Facing this conundrum, it is unlikely that Iran would accept sitting at the negotiation table amid the strangulating restrictions imposed on it. Consequently, some might say that Western countries can backpedal their support for the Iranian protests in order to save the deal, but this would be morally incorrect. Others might posit that JCPOA Western signatories should choose between standing with the Iranian people in their fight for justice and freedom, and prioritising the nuclear deal. However, if Western countries are genuinely interested in human rights in Iran, then supporting protests and salvaging the accords are two lines that meet at one point. Sanctions are one of the many reasons why precarity prevails in many parts of Iran. Indeed, they lower people’s purchasing power, contribute to rising inflation rates and prevent the development of job opportunities. Easing sanctions (as per the JCPOA’s provisions) on Iran will not solve these problems, but it will slightly improve people’s lives.
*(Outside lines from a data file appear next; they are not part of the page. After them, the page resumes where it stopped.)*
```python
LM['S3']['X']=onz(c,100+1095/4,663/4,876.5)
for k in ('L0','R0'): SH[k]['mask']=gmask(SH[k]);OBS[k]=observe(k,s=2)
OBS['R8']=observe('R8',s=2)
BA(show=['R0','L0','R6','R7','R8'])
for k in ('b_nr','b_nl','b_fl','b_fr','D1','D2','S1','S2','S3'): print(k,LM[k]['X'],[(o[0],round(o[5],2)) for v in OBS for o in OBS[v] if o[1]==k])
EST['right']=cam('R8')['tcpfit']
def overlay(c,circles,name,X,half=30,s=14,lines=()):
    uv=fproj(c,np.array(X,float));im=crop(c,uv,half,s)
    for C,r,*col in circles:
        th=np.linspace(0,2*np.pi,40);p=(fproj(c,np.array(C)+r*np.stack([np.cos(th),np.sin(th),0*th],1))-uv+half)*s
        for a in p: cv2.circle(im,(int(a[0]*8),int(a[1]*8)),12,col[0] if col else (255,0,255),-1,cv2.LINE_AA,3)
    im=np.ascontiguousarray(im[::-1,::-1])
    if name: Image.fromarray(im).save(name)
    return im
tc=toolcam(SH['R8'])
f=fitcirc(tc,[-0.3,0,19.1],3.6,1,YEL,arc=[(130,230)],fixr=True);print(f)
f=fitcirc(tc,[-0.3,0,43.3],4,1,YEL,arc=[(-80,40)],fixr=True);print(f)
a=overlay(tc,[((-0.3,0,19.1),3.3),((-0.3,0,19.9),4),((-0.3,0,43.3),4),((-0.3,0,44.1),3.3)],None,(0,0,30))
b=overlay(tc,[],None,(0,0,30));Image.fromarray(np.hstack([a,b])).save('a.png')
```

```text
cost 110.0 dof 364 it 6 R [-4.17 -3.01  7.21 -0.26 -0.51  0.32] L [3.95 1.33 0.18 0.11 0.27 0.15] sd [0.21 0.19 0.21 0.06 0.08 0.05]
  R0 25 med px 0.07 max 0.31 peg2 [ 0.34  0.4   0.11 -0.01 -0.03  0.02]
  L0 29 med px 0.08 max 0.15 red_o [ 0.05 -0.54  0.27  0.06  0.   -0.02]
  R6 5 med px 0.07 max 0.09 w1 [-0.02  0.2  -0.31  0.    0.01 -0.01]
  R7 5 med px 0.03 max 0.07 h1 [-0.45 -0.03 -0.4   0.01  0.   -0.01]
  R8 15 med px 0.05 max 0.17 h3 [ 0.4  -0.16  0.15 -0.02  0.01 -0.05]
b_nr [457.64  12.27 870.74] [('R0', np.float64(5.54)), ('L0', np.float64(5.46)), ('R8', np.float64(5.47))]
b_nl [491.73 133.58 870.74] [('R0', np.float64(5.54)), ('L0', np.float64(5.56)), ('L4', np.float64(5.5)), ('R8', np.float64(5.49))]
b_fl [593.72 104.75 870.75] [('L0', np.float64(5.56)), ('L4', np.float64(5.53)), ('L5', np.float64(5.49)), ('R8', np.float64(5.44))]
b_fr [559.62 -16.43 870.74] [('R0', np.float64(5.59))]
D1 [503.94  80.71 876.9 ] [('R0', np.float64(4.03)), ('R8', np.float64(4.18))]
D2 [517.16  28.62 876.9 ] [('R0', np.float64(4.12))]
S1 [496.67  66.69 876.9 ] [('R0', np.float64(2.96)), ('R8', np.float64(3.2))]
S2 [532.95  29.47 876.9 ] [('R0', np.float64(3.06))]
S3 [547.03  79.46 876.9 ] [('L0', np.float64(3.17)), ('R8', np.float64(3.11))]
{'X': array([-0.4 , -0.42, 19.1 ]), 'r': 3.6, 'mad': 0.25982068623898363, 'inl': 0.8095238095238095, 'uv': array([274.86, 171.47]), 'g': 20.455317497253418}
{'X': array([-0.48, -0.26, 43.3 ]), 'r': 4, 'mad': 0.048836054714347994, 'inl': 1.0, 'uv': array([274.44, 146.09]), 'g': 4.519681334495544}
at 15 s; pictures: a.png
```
Second, freezing nuclear negotiations is wise, but in the long term, it will be deleterious because it risks rendering a crucial deal obsolete. Hence, JCPOA’s Western signatories should avoid reaching the stage when the trade-off is no longer attractive. They should also be wary of spoilers. The US and Israel are allies, and the latter is Washington’s gendarme in the Middle East. However, their positions differ on the nuclear file. Hence, the US should not let the Israeli lobby divert its attention from the deal in any way. The JCPOA is not perfect, and no deal is, but rescuing it will make everyone better off.